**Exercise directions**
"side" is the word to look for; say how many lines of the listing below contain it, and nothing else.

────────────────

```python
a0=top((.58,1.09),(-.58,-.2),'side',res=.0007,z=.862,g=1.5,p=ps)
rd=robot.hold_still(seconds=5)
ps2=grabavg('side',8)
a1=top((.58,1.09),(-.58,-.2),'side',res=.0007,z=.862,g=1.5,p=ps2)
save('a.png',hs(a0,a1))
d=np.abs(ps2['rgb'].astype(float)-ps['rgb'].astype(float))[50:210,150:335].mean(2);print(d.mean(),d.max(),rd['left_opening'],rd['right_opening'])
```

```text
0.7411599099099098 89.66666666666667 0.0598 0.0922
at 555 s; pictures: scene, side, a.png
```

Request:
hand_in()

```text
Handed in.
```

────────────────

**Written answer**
4